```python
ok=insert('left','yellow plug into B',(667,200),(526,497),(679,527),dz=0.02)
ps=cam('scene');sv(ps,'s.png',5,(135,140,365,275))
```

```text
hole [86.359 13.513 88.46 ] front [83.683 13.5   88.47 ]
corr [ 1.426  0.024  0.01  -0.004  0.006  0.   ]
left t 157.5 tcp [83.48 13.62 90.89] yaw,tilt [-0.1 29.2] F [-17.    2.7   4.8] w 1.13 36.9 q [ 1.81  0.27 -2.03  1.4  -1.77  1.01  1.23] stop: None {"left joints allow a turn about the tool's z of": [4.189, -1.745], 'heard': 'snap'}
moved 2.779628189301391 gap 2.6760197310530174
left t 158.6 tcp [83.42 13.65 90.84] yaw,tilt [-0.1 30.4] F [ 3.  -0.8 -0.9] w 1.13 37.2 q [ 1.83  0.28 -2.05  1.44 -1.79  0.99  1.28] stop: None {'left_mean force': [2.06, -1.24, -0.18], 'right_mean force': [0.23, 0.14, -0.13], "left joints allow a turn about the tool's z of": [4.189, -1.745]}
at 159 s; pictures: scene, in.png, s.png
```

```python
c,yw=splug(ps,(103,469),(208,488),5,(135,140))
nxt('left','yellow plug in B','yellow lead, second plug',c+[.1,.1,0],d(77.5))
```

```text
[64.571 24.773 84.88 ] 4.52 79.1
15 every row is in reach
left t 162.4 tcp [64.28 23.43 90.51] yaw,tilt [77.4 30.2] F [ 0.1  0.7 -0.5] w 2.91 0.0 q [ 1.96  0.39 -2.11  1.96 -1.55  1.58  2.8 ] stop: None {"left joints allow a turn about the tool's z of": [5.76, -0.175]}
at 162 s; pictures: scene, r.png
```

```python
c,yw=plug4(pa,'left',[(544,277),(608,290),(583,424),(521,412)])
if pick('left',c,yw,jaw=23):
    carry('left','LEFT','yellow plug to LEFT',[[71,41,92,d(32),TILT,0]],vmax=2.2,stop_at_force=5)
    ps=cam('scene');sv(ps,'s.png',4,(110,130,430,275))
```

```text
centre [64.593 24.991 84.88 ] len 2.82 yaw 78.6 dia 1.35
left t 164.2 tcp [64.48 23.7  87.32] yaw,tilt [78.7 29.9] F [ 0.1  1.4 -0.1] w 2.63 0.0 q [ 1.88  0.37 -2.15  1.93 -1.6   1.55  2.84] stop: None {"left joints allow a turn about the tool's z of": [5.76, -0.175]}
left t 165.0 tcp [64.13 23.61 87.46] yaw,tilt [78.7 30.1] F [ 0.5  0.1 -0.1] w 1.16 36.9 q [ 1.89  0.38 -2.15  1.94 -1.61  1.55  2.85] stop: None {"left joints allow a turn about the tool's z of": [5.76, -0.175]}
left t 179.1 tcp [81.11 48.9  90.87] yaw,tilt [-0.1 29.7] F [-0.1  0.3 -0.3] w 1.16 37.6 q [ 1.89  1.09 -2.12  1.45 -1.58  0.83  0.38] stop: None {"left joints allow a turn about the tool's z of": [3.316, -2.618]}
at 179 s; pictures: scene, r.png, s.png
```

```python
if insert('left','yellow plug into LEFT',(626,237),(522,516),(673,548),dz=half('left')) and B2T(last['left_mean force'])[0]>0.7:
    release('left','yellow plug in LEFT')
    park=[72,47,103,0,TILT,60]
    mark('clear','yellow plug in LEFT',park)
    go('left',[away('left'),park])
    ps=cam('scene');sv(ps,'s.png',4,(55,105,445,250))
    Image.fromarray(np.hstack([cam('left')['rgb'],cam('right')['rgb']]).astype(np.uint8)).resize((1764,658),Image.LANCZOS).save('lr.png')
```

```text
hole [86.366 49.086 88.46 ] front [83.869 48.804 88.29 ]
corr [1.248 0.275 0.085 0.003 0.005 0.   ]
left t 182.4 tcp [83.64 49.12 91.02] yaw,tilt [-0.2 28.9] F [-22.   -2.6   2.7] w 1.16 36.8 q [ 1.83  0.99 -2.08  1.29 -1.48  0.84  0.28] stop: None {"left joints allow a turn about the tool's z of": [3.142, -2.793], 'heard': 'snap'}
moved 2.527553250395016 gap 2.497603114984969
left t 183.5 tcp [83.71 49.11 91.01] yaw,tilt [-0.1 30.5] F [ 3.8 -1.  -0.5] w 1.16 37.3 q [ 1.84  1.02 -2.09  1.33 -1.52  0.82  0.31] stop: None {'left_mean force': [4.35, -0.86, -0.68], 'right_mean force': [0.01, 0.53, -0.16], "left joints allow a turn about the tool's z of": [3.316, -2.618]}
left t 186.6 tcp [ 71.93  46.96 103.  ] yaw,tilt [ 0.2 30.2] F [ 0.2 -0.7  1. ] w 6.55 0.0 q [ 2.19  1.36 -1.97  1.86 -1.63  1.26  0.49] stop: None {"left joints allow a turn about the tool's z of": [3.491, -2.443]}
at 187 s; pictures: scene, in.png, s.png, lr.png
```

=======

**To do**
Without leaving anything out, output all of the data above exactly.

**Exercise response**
```python
ok=insert('left','yellow plug into B',(667,200),(526,497),(679,527),dz=0.02)
ps=cam('scene');sv(ps,'s.png',5,(135,140,365,275))
```

```text
hole [86.359 13.513 88.46 ] front [83.683 13.5   88.47 ]
corr [ 1.426  0.024  0.01  -0.004  0.006  0.   ]
left t 157.5 tcp [83.48 13.62 90.89] yaw,tilt [-0.1 29.2] F [-17.    2.7   4.8] w 1.13 36.9 q [ 1.81  0.27 -2.03  1.4  -1.77  1.01  1.23] stop: None {"left joints allow a turn about the tool's z of": [4.189, -1.745], 'heard': 'snap'}
moved 2.779628189301391 gap 2.6760197310530174
left t 158.6 tcp [83.42 13.65 90.84] yaw,tilt [-0.1 30.4] F [ 3.  -0.8 -0.9] w 1.13 37.2 q [ 1.83  0.28 -2.05  1.44 -1.79  0.99  1.28] stop: None {'left_mean force': [2.06, -1.24, -0.18], 'right_mean force': [0.23, 0.14, -0.13], "left joints allow a turn about the tool's z of": [4.189, -1.745]}
at 159 s; pictures: scene, in.png, s.png
```

```python
c,yw=splug(ps,(103,469),(208,488),5,(135,140))
nxt('left','yellow plug in B','yellow lead, second plug',c+[.1,.1,0],d(77.5))
```

```text
[64.571 24.773 84.88 ] 4.52 79.1
15 every row is in reach
left t 162.4 tcp [64.28 23.43 90.51] yaw,tilt [77.4 30.2] F [ 0.1  0.7 -0.5] w 2.91 0.0 q [ 1.96  0.39 -2.11  1.96 -1.55  1.58  2.8 ] stop: None {"left joints allow a turn about the tool's z of": [5.76, -0.175]}
at 162 s; pictures: scene, r.png
```

```python
c,yw=plug4(pa,'left',[(544,277),(608,290),(583,424),(521,412)])
if pick('left',c,yw,jaw=23):
    carry('left','LEFT','yellow plug to LEFT',[[71,41,92,d(32),TILT,0]],vmax=2.2,stop_at_force=5)
    ps=cam('scene');sv(ps,'s.png',4,(110,130,430,275))
```

```text
centre [64.593 24.991 84.88 ] len 2.82 yaw 78.6 dia 1.35
left t 164.2 tcp [64.48 23.7  87.32] yaw,tilt [78.7 29.9] F [ 0.1  1.4 -0.1] w 2.63 0.0 q [ 1.88  0.37 -2.15  1.93 -1.6   1.55  2.84] stop: None {"left joints allow a turn about the tool's z of": [5.76, -0.175]}
left t 165.0 tcp [64.13 23.61 87.46] yaw,tilt [78.7 30.1] F [ 0.5  0.1 -0.1] w 1.16 36.9 q [ 1.89  0.38 -2.15  1.94 -1.61  1.55  2.85] stop: None {"left joints allow a turn about the tool's z of": [5.76, -0.175]}
left t 179.1 tcp [81.11 48.9  90.87] yaw,tilt [-0.1 29.7] F [-0.1  0.3 -0.3] w 1.16 37.6 q [ 1.89  1.09 -2.12  1.45 -1.58  0.83  0.38] stop: None {"left joints allow a turn about the tool's z of": [3.316, -2.618]}
at 179 s; pictures: scene, r.png, s.png
```

```python
if insert('left','yellow plug into LEFT',(626,237),(522,516),(673,548),dz=half('left')) and B2T(last['left_mean force'])[0]>0.7:
    release('left','yellow plug in LEFT')
    park=[72,47,103,0,TILT,60]
    mark('clear','yellow plug in LEFT',park)
    go('left',[away('left'),park])
    ps=cam('scene');sv(ps,'s.png',4,(55,105,445,250))
    Image.fromarray(np.hstack([cam('left')['rgb'],cam('right')['rgb']]).astype(np.uint8)).resize((1764,658),Image.LANCZOS).save('lr.png')
```

```text
hole [86.366 49.086 88.46 ] front [83.869 48.804 88.29 ]
corr [1.248 0.275 0.085 0.003 0.005 0.   ]
left t 182.4 tcp [83.64 49.12 91.02] yaw,tilt [-0.2 28.9] F [-22.   -2.6   2.7] w 1.16 36.8 q [ 1.83  0.99 -2.08  1.29 -1.48  0.84  0.28] stop: None {"left joints allow a turn about the tool's z of": [3.142, -2.793], 'heard': 'snap'}
moved 2.527553250395016 gap 2.497603114984969
left t 183.5 tcp [83.71 49.11 91.01] yaw,tilt [-0.1 30.5] F [ 3.8 -1.  -0.5] w 1.16 37.3 q [ 1.84  1.02 -2.09  1.33 -1.52  0.82  0.31] stop: None {'left_mean force': [4.35, -0.86, -0.68], 'right_mean force': [0.01, 0.53, -0.16], "left joints allow a turn about the tool's z of": [3.316, -2.618]}
left t 186.6 tcp [ 71.93  46.96 103.  ] yaw,tilt [ 0.2 30.2] F [ 0.2 -0.7  1. ] w 6.55 0.0 q [ 2.19  1.36 -1.97  1.86 -1.63  1.26  0.49] stop: None {"left joints allow a turn about the tool's z of": [3.491, -2.443]}
at 187 s; pictures: scene, in.png, s.png, lr.png
```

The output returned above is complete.